Justice Scalia on what it means to be an American

Terry EastlandUncategorized

In writing this piece for The Weekly Standard, I was reminded of Scalia’s eloquent concurrence in the 1995 Adarand case, which concerned the constitutionality of race preferences in government contracting: “To pursue the concept of racial entitlement — even for the most admirable and benign of purposes — is to reinforce and preserve for future mischief the way of thinking that produced race slavery, race privilege and race hatred. In the eyes of government, we are just one race here. It is American.”
Published last week, Scalia Speaks is a collection of the justice’s speeches edited by his son Christopher and the lawyer Ed Whelan. The book has six parts, the first of which is “On the American People and Ethnicity.”

I was surprised that the book begins with speeches on those topics, instead of something on the law. But on second thought, I saw the logic: Scalia was an American of Italian heritage before he was anything else, and he gave a lot of thought to what it means to be an American. His essential point is this:

“What makes an American . . . is not the name or the blood or even the place of birth but the belief in the principles of freedom and equality that this country stands for.” A belief, no less. This is not exactly how peoples have been “made” over time, with blood and place of birth the usual criteria for determining who is what.

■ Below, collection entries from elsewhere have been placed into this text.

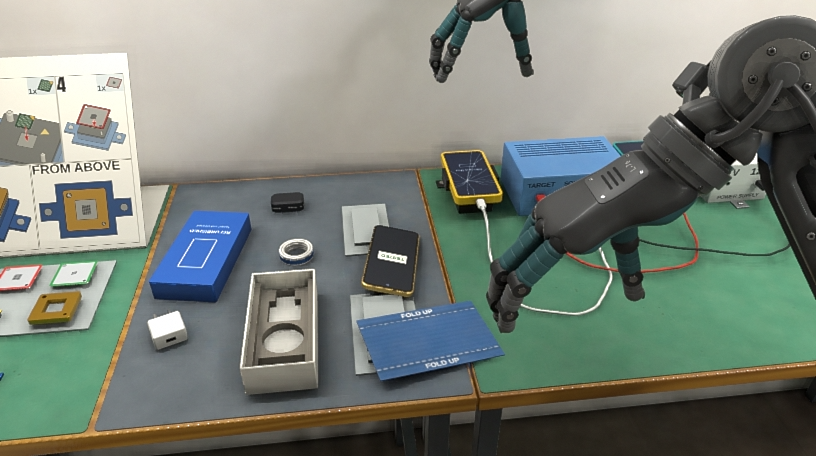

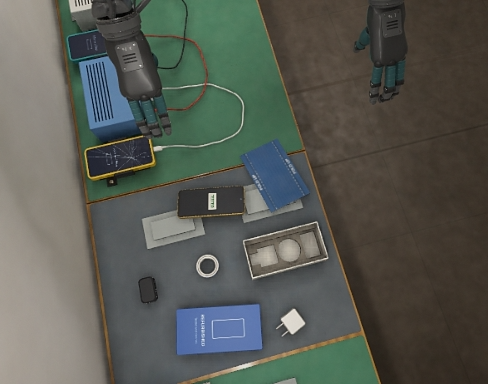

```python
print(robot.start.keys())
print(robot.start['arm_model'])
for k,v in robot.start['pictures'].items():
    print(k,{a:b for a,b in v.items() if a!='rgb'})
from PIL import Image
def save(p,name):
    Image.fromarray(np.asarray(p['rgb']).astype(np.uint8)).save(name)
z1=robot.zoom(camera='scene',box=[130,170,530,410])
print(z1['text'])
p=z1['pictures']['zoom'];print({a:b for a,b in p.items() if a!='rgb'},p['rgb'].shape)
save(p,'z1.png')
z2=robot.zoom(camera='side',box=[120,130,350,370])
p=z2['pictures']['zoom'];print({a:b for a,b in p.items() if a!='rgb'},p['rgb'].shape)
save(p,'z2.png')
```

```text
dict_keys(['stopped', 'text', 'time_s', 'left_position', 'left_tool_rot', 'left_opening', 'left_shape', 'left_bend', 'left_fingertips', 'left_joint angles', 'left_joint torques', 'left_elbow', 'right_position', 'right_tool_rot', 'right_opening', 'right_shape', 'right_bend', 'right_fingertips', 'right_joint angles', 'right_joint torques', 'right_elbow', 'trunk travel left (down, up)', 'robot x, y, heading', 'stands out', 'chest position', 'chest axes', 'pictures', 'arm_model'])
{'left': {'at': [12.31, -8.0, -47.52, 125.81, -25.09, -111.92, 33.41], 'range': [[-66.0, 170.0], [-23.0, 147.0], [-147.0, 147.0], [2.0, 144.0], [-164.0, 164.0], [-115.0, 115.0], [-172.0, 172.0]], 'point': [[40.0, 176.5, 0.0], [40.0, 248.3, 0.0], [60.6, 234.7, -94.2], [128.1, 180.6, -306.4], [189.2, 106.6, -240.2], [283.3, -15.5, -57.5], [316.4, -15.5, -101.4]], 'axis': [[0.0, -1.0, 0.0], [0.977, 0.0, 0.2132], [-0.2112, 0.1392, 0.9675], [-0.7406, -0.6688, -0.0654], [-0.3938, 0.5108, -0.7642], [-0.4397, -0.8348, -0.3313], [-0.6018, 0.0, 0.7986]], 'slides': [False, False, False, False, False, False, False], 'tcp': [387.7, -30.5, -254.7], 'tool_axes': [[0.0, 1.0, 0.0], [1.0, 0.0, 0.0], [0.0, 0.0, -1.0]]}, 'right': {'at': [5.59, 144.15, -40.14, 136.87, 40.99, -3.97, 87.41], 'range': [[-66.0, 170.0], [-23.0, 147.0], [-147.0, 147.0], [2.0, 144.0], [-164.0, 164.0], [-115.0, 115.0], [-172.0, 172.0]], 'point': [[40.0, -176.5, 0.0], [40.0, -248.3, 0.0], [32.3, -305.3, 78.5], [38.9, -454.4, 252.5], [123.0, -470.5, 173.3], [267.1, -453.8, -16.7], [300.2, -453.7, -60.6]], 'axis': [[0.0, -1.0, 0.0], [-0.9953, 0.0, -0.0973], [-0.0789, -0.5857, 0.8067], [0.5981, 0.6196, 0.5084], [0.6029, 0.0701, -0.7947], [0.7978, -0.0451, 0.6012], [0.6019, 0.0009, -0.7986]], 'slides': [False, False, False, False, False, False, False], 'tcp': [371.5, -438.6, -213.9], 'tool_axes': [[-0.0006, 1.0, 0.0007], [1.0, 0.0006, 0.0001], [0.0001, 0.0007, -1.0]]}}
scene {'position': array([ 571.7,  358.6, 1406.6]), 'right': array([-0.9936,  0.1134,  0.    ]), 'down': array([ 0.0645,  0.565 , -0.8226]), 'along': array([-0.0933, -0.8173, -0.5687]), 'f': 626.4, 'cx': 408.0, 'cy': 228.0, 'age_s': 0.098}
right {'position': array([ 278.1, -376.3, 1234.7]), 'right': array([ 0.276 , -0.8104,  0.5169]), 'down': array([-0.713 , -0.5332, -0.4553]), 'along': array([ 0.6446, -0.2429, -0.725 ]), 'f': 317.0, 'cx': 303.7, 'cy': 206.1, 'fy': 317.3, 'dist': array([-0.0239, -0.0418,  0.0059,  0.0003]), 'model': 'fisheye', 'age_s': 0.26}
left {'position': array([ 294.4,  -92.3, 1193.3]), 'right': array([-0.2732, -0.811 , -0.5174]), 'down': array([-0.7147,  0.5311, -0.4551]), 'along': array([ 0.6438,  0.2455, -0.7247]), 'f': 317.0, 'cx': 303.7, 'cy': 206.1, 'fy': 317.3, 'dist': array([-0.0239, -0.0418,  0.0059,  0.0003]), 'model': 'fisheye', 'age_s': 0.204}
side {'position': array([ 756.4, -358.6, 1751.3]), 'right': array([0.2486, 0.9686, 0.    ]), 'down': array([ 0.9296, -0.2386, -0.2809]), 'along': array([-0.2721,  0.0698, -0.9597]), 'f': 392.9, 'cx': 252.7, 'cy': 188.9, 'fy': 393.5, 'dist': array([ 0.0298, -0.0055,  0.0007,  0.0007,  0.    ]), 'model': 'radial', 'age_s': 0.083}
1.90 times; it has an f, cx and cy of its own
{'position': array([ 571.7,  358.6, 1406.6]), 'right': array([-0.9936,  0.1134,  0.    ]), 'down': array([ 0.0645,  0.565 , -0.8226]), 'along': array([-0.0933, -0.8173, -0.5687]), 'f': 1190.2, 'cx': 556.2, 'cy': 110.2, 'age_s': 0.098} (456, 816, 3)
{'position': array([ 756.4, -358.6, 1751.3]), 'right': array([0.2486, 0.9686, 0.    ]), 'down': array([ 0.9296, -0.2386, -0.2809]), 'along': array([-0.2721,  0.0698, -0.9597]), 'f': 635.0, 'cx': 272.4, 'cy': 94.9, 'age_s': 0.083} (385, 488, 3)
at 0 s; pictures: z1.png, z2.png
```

Scalia tells an audience of Italian heritage that they can be proud of it—“as the Irish can of theirs and the Jews of theirs—without feeling any less than 100 percent American because of that.”

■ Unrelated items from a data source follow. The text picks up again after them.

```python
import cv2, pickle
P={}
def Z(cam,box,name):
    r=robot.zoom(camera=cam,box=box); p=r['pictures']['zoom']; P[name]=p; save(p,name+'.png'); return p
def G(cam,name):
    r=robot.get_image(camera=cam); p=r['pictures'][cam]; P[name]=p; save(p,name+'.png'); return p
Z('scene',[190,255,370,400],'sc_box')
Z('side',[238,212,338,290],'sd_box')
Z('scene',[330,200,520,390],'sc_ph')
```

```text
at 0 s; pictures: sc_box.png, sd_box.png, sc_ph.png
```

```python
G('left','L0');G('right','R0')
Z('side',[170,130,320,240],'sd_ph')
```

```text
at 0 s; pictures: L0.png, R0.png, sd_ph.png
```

Scalia sees America as exceptional: “One of the strengths of this great country,” he tells an audience, “one of the reasons we really are a symbol of light and hope for the world, is the way in which people of different faiths, different races, different national origins, have come together and learned—not merely to tolerate one another, because I think that is too stingy a word for what we have achieved—but to respect and love one another.”

This is Scalia’s rendering of the “melting pot,” with people of different faiths and races included, and a bit of an almost Bushian preachment about loving one another added in. Scalia is less the realist in that sentence than a positive thinker.

The deeper thought that this part of the book occasions is that the American people are still conducting their unique experiment in constitutional self-government. It has survived so far.